We should point out that dividends and earnings also peaked back in early 2008 just before the Great Recession caused substantial hardship to most of the BDC players at that time, and a slew of dividend reductions followed over the next year. Past, though, is not prologue, and we don’t raise this point to be alarmist. On the contrary, if the U.S. economy avoids actually shrinking, BDCs will probably not see a material uptick in bad loans. Even if the U.S. economy goes nowhere (a la Japan), BDCs should muddle through even if earnings and cash flow at their portfolio companies are flat for a long period. Sympathy should go out to the owners and employees of the portfolio firms who will be caught in a form of financial purgatory, unable to create much value.
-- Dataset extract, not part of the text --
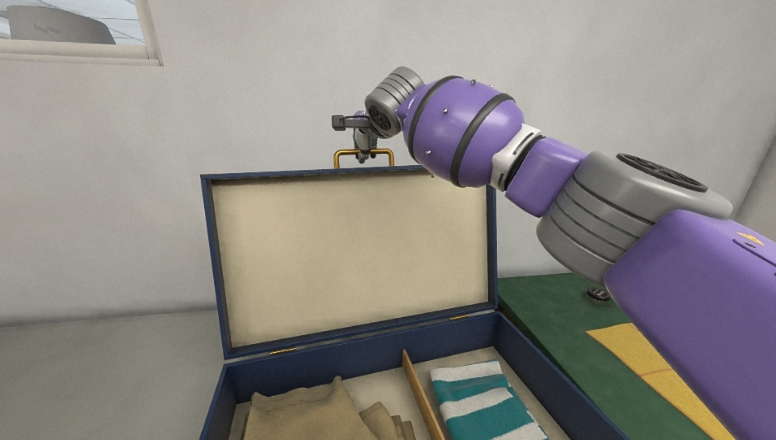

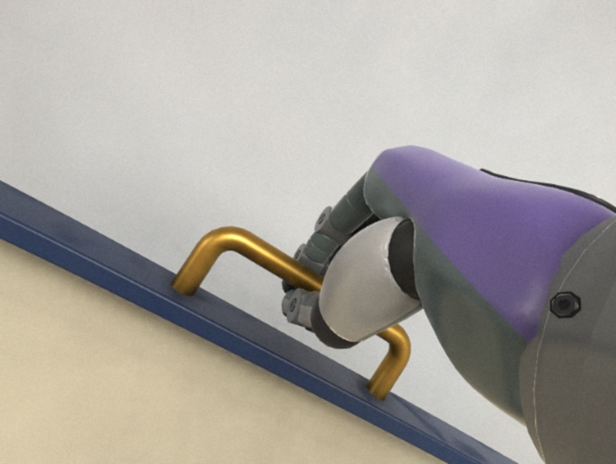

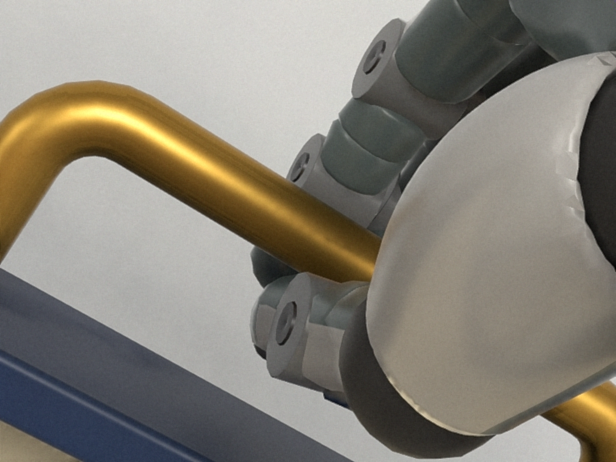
We started out by saying that this earnings season will be an important one but we don’t want to overstate the matter. Changes in credit quality and portfolio performance take many periods to play out, and we’re only in the first couple of innings. This could still go either way. A few weeks or months from now from now the European debt crisis could be “resolved”, the U.S. economy could establish a firmer footing and all the issues investors will be worrying about as the BDCs report their third quarter results could seem overblown. Or Europe and the global economy could go to hell in a hand basket, and the third quarter of 2011 will look like the good old days. Welcome to the “new normal.”